While State ran the groups, the goal was to give the Iraqis as much power as possible, in part by creating subgroups. In many cases the planning was very detailed, for instance, on the electricity system.

Planning began in October 2001 in State and at the National Security Council. The meetings began in spring 2002 at the Middle East Institute and quickly came to State.

Most of the groups met and produced plans. The groups focused on technical matters—water, agriculture, and the environment, oil and gas, public health, and even the legal group—had more success than those focused on more political matters. The Foreign Policy group never met due to politics. The Cultural Heritage group never met because of timing.

The Democratic Principles group only met once. It concluded that Iraq must be treated more like Japan or Germany than Afghanistan. That meant not a long military occupation, but a long-term commitment of US resources, and a truly democratic government.

The Defense Policy working group meet twice and reached broad-based consensus positions. It was agreed that retraining the military was essential. It was assumed by all that the military would not be disbanded. No one favored that.
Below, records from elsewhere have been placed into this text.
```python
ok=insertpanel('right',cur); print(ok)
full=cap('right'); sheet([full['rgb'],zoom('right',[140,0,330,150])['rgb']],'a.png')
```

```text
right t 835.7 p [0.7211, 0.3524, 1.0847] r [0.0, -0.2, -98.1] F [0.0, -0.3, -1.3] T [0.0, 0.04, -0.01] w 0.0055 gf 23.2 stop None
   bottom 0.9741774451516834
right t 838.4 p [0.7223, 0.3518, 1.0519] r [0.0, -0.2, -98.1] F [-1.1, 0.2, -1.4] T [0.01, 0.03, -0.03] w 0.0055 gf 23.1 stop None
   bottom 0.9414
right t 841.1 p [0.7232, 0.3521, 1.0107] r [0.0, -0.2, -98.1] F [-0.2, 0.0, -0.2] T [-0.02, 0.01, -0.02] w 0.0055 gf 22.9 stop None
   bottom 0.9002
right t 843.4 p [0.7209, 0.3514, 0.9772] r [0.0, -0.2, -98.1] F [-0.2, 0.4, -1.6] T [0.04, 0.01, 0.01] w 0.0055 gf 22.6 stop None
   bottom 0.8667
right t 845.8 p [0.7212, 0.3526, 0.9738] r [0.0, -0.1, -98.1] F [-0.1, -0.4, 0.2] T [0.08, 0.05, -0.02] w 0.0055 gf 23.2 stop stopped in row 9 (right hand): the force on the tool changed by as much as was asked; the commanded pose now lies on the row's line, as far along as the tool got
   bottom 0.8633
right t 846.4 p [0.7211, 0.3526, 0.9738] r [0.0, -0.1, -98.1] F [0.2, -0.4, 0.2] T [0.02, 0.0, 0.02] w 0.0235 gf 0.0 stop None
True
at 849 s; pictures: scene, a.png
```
The consensus was that while it was essential to vet and dismiss some officers, the military was needed to preserve security. There was disagreement on how centralized the military should be, with the Kurds pushing for less centralization. Some younger former officers wanted retraining in human rights and the rule of law, while older former soldiers resisted this.

All of this begs the question: what the hell happened?

One failing of the project was that State, perhaps due to insularity, did not insist that other key agencies, DoD, CIA, and NSC, be forced to buy into the planning. A cynic might say that plan was only given to State to distract it from the plan to invade and occupy Iraq.

The primary problem was lack of coordination of US government agencies. In January 2003, the Defense Department opened a Reconstruction and Humanitarian Affairs office for Iraq. This group was staffed strictly by DoD personnel, probably more due to insularity than interagency fighting. State Department officials were only initially invited to these meetings.

At the end of 2003, an Iraq transition planning team was created, with the task of planning the move from Coalition Provisional Authority (CPA) rule to Iraqi sovereignty and a US embassy. This team was run by a General. He quickly realized that he needed help and demanded and got State and NSC participation. The result was a massive effort, which worked, in the sense that transition was achieved smoothly.

The Future of Iraq Project needed NSC direction from the beginning. The White House needed to buy into planning, which it did not. The key failure was a lack of sharing of knowledge and information across the government.

The State Department shares responsibility for the failure we see today in Iraq with DoD, the NSC, and the White House. More planning was needed than the Future of Iraq Project, even had the plans been heeded.

Charles Patterson is a retired career Foreign Service Officer with extensive experience in the Middle-East. He served in Beirut, Tel Aviv, and other posts. He participated in diplomatic efforts associated with Operation Desert Storm and the Middle-East peace process. He headed UN Security Council peacekeeping efforts for the State Department, and worked recently on Libyan disarmament.